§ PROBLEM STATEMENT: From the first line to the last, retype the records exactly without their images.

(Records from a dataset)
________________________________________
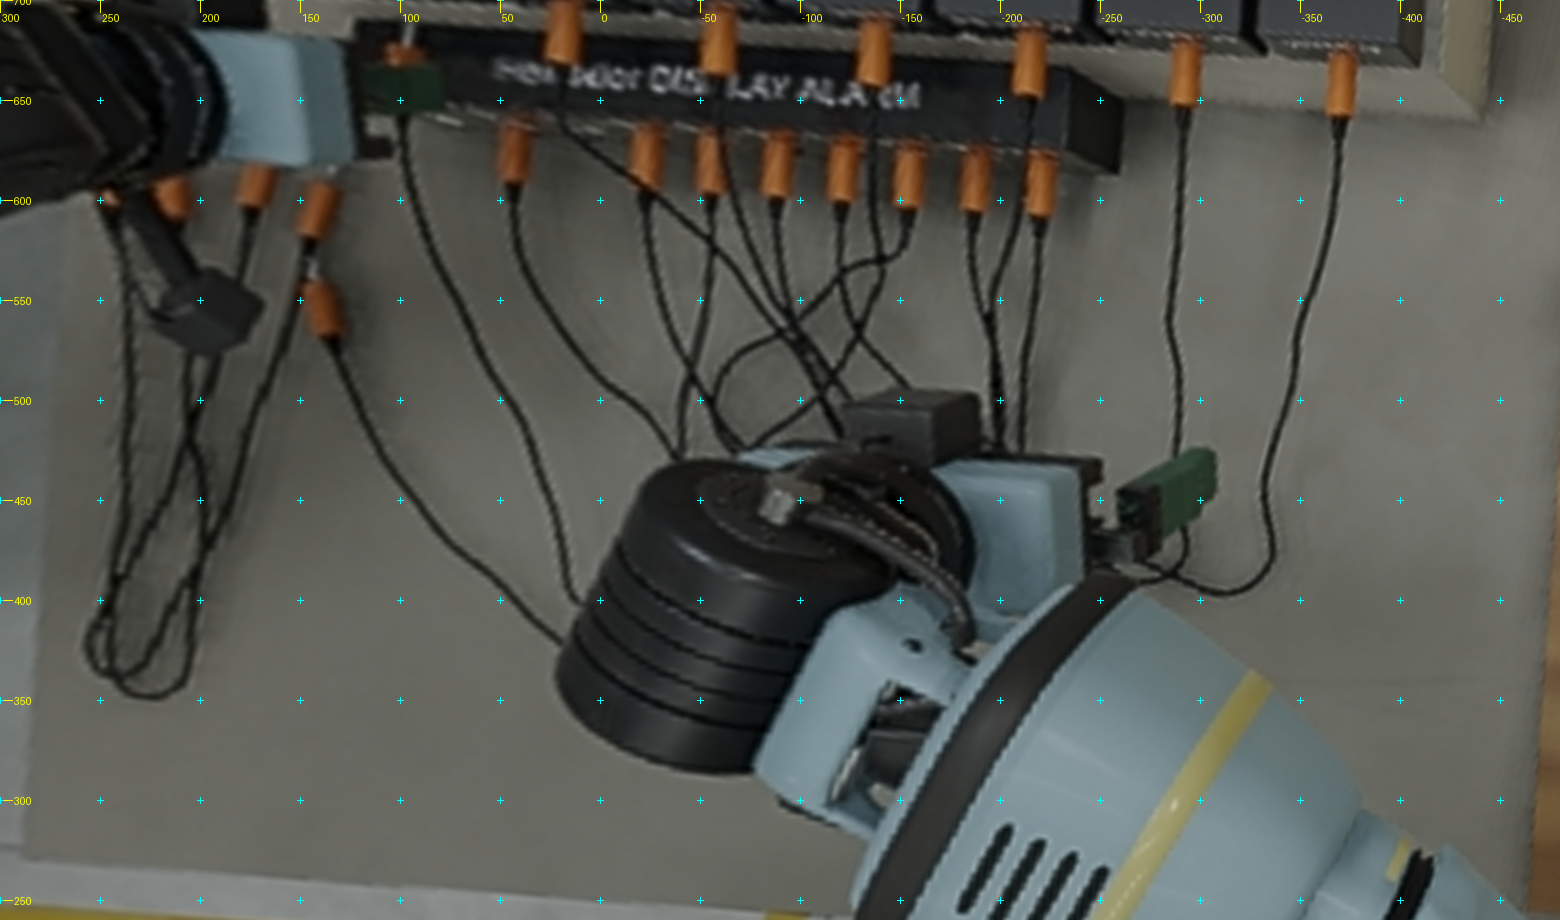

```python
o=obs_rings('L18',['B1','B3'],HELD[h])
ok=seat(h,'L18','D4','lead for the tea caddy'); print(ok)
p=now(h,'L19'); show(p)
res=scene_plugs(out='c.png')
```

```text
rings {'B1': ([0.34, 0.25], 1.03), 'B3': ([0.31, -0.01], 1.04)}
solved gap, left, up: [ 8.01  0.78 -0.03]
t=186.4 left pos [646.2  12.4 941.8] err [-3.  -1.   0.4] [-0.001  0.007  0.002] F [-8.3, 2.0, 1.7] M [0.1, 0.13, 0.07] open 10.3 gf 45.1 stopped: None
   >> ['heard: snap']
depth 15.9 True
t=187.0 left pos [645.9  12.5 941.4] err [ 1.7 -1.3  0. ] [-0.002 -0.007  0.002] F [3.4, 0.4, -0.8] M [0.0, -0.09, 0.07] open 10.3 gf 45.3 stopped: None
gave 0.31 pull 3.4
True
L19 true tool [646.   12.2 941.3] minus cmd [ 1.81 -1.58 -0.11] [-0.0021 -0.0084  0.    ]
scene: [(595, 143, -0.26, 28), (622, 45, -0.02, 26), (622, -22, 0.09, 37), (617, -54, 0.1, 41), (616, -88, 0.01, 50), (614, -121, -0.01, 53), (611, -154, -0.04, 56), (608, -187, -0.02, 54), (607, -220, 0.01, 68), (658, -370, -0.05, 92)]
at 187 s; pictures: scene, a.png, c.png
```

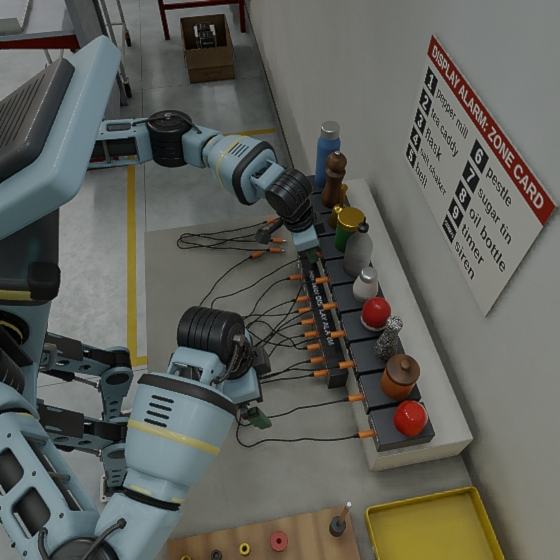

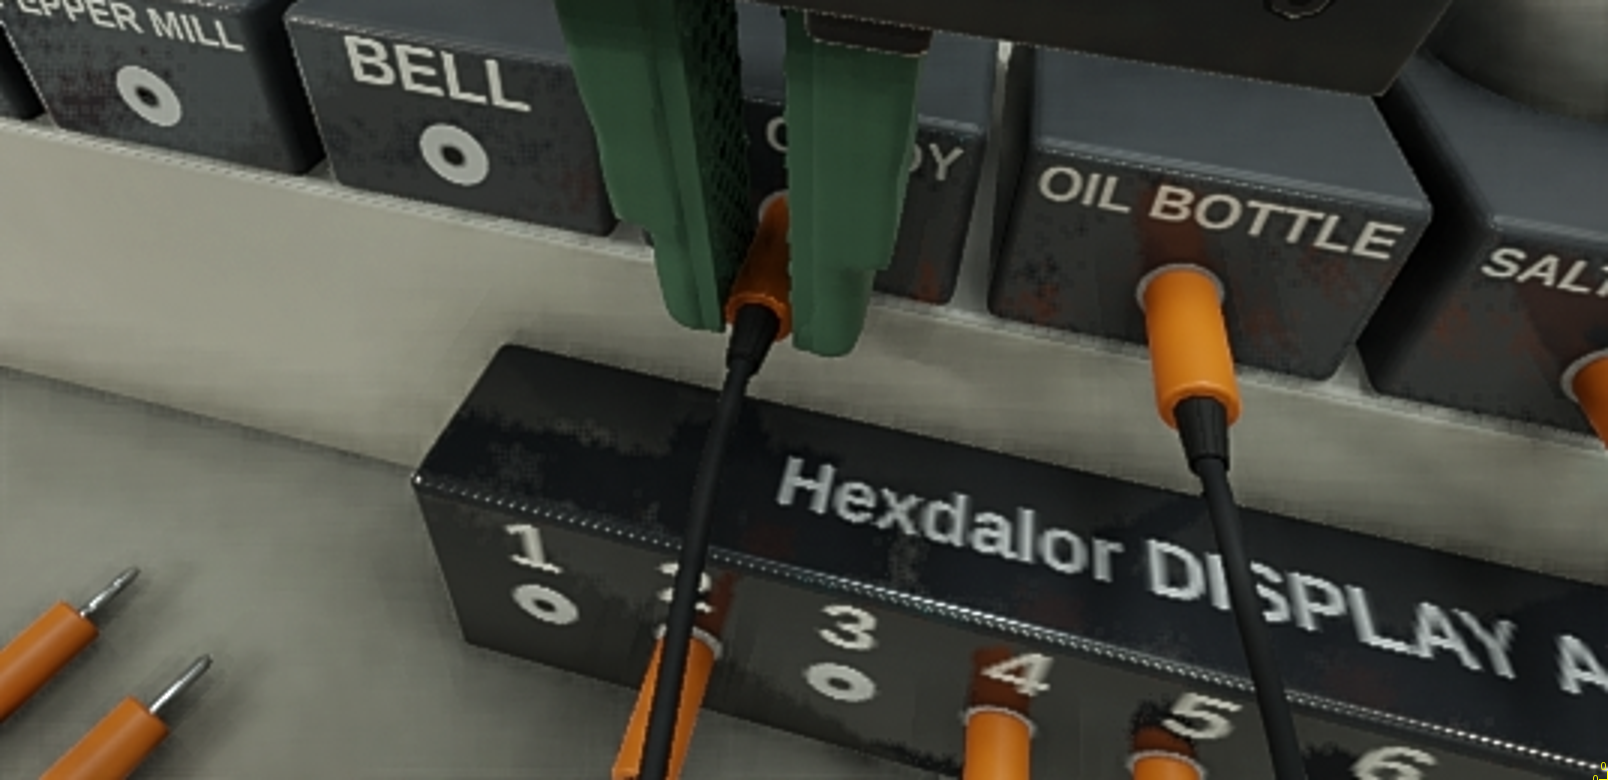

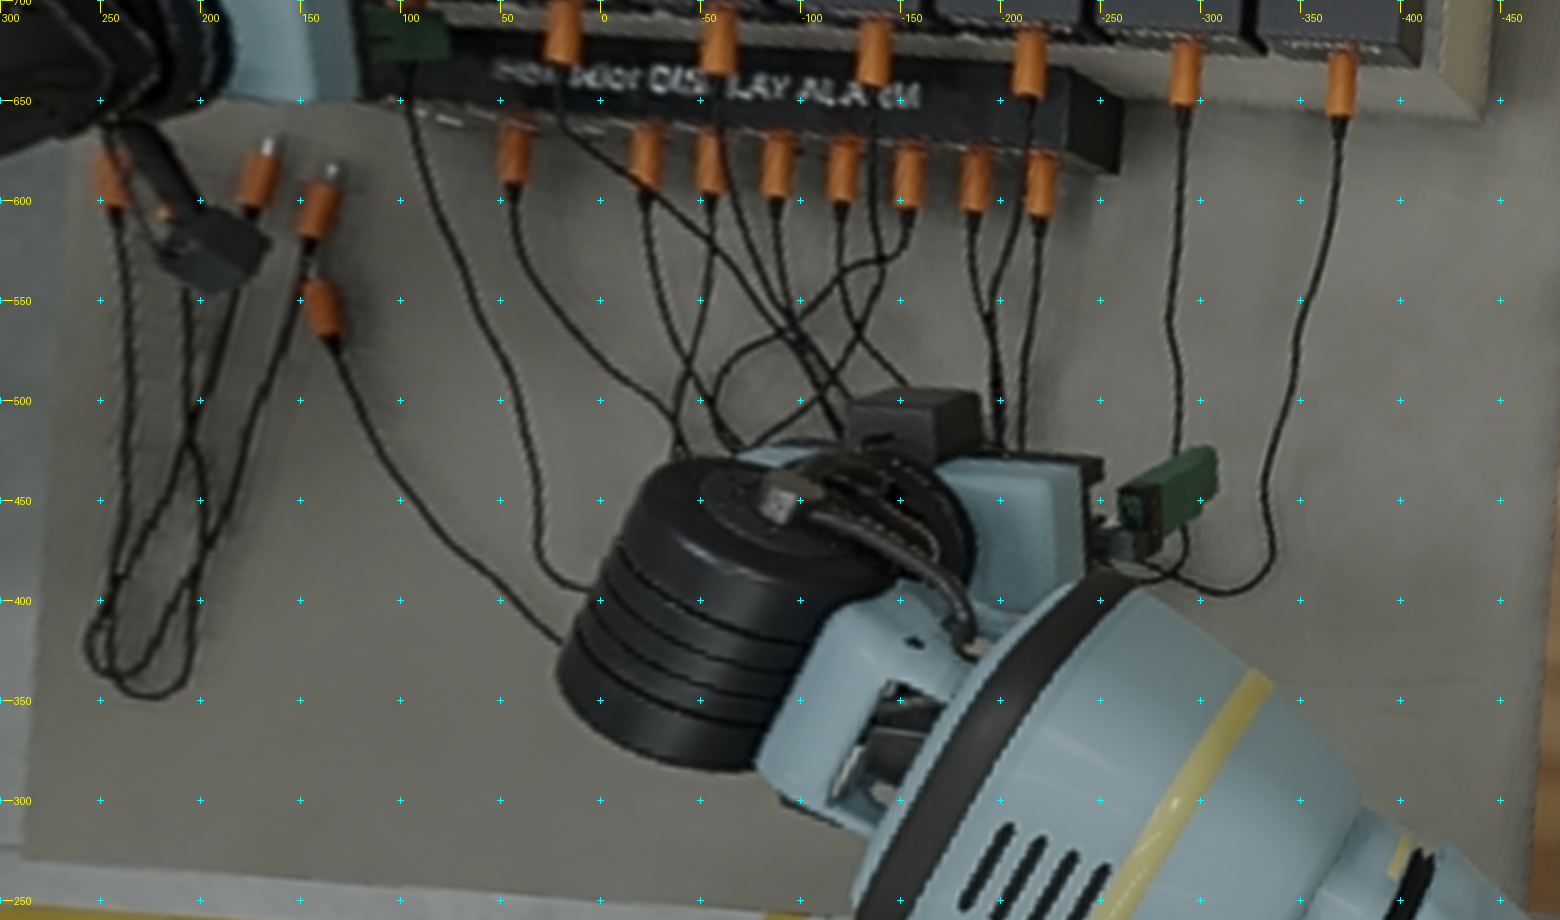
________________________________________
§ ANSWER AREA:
```python
o=obs_rings('L18',['B1','B3'],HELD[h])
ok=seat(h,'L18','D4','lead for the tea caddy'); print(ok)
p=now(h,'L19'); show(p)
res=scene_plugs(out='c.png')
```

```text
rings {'B1': ([0.34, 0.25], 1.03), 'B3': ([0.31, -0.01], 1.04)}
solved gap, left, up: [ 8.01  0.78 -0.03]
t=186.4 left pos [646.2  12.4 941.8] err [-3.  -1.   0.4] [-0.001  0.007  0.002] F [-8.3, 2.0, 1.7] M [0.1, 0.13, 0.07] open 10.3 gf 45.1 stopped: None
   >> ['heard: snap']
depth 15.9 True
t=187.0 left pos [645.9  12.5 941.4] err [ 1.7 -1.3  0. ] [-0.002 -0.007  0.002] F [3.4, 0.4, -0.8] M [0.0, -0.09, 0.07] open 10.3 gf 45.3 stopped: None
gave 0.31 pull 3.4
True
L19 true tool [646.   12.2 941.3] minus cmd [ 1.81 -1.58 -0.11] [-0.0021 -0.0084  0.    ]
scene: [(595, 143, -0.26, 28), (622, 45, -0.02, 26), (622, -22, 0.09, 37), (617, -54, 0.1, 41), (616, -88, 0.01, 50), (614, -121, -0.01, 53), (611, -154, -0.04, 56), (608, -187, -0.02, 54), (607, -220, 0.01, 68), (658, -370, -0.05, 92)]
at 187 s; pictures: scene, a.png, c.png
```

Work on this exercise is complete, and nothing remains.